Python is what most Machine Learning (ML) projects use, but these days on the Microsoft stack, from SQL Server to .NET, you can get ML libraries. Therefore, programming a language isn't really a barrier, the real barrier is understanding how to apply these libraries to your business problem.
NUMBER FIVE: How do you minimise risk and generate ROI, as these are key questions within the success of a business? The main thing is to start small and pick a project where there is a clear and demonstrable business benefit that you can build a strong business case for. Then you can apply really strong project governance to monitor the results of your project, working in cycles with a process like CRISP-DM in defined phases, so you can keep on justifying your continued investment, or not as the case maybe! As there are risks within all projects, you must stay aware and understand the implications of these risks and how is best to minimise them.
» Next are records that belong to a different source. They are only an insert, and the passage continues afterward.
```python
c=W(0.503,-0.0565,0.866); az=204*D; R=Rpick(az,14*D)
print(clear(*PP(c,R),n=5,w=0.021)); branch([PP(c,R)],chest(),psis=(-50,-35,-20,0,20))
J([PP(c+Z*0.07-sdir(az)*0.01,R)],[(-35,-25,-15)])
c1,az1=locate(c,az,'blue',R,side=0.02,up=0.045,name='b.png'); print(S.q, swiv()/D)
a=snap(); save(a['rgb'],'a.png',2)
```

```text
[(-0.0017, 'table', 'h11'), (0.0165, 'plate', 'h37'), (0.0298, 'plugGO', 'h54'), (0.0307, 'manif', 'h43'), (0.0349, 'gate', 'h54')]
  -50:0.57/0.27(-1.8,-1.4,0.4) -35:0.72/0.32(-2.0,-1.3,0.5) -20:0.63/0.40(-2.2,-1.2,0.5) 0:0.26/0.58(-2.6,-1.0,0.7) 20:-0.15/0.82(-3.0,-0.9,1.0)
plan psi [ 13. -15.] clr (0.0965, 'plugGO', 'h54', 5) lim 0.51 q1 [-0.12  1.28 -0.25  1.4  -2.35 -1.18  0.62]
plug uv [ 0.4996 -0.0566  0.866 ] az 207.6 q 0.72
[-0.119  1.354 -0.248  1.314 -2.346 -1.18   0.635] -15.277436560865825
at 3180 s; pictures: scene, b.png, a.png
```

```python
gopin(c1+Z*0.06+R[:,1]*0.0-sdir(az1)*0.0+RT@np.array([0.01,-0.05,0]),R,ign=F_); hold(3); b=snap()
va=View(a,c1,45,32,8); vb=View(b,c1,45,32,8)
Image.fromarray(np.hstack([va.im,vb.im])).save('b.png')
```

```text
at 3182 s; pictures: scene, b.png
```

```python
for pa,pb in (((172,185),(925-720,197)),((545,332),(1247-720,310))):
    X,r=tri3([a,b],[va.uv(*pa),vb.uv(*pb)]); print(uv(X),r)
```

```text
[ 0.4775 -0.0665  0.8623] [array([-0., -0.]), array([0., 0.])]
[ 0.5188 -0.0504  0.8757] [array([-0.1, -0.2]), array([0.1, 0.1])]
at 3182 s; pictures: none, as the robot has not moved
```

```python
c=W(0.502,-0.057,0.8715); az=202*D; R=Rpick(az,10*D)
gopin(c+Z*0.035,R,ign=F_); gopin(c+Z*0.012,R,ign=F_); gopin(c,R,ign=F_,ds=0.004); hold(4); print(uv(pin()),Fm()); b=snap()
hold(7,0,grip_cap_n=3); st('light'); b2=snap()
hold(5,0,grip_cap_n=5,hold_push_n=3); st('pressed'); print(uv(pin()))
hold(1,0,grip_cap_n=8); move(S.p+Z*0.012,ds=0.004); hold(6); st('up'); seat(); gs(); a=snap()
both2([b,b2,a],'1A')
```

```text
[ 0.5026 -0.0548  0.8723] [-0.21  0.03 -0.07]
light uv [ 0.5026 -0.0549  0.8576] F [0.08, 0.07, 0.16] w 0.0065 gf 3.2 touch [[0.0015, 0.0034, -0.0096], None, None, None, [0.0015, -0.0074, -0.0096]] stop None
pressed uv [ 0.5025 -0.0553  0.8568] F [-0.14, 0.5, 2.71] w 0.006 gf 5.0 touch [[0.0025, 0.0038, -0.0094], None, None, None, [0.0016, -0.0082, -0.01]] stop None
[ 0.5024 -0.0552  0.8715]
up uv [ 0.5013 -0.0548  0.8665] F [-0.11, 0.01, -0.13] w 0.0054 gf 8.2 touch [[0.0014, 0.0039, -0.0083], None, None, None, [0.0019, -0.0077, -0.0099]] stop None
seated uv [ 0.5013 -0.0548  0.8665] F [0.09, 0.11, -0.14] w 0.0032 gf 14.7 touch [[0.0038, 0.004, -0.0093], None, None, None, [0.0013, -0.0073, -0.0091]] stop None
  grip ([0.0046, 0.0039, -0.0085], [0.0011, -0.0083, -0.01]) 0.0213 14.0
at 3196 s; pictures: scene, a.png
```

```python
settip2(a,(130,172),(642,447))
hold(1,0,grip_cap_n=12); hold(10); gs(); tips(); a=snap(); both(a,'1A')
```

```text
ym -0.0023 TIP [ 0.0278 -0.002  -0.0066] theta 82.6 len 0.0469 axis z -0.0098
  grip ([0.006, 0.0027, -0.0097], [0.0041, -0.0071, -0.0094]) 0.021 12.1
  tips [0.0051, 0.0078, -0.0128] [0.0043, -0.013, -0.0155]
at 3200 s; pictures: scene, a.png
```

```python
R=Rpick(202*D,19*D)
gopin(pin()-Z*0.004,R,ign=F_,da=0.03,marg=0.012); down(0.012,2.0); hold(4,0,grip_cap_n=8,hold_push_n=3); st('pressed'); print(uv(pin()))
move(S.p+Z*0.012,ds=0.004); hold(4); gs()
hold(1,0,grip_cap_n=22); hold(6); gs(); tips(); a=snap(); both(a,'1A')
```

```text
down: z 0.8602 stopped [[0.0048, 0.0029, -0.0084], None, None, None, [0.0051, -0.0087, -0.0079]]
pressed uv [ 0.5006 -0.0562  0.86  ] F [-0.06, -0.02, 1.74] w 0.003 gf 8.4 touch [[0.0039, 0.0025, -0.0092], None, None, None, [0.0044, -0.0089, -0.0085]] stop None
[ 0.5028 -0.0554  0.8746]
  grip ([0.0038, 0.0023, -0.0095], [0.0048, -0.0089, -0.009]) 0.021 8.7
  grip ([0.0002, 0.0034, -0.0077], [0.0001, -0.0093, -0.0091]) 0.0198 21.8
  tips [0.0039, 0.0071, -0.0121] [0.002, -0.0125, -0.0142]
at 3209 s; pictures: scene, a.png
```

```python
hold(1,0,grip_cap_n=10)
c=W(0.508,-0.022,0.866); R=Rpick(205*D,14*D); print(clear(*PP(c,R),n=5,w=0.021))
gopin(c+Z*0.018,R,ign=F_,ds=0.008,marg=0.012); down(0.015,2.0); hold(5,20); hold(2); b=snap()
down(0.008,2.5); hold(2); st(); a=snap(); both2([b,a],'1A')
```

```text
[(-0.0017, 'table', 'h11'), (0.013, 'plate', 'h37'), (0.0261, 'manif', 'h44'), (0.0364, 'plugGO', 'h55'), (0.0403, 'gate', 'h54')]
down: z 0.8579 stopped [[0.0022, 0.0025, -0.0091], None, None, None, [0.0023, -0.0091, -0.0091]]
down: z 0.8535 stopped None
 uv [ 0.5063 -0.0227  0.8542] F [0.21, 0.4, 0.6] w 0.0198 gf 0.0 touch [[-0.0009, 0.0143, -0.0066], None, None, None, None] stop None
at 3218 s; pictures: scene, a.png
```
NUMBER SIX: Data; is it really all about the data? How much data do I need? This is a simplification, but ML-based AI as we see being used, is a form of Inductive logic. I.e. it learns from seeing multiple examples from your data and is then able to make inferences on what is likely to come next. The more data you have, the more likely it is that ML-based AI will be able to help you achieve something meaningful. But even if you only have a few hundred rows of data, you will be able to do something. The only disadvantage of not having much data is that your outcomes may not be as strong and therefore, may be more fragile.
NUMBER SEVEN: Last, but not least- Compliance! GDPR- the 4 letters that we should all be familiar with as it’s still fresh. In a nutshell, GDPR states that you need consent from users to process their data and that any automated decision-making routines need to be explicable if challenged. For some black-box AI systems, this may present some issues. Work is being done in this area but you still have to be aware of the issues. Another ‘hot potato’ is Ethics. If you are an Asimov fan, you will know about his three Laws of Robotics. An example that can be used is last year when Amazon announced that they were shutting down their AI recruitment tool as they realised that it was favouring male CVs for technical jobs. You'd think it'd be quite easy to strip this out. But when you read about how it worked, you realise why it was difficult to eliminate. It was looking at past hires of that person and so then assigned a better ranking to CVs with words that featured on that data set. What was this AI recruitment tool doing? It was actually down-grading attendees of particular women's colleges. And I'm no linguist, but apparently there are some verbs generally more favoured by male job applicants - those like 'executed' and 'captured', and it was this element that the AI was also picking up on.
These steps and acknowledgements are all important in implementing AI and understanding what it is there to do, first and foremost, as well as knowing which personnel are required and what the actions needed are, and the positive and negative implications that can occur.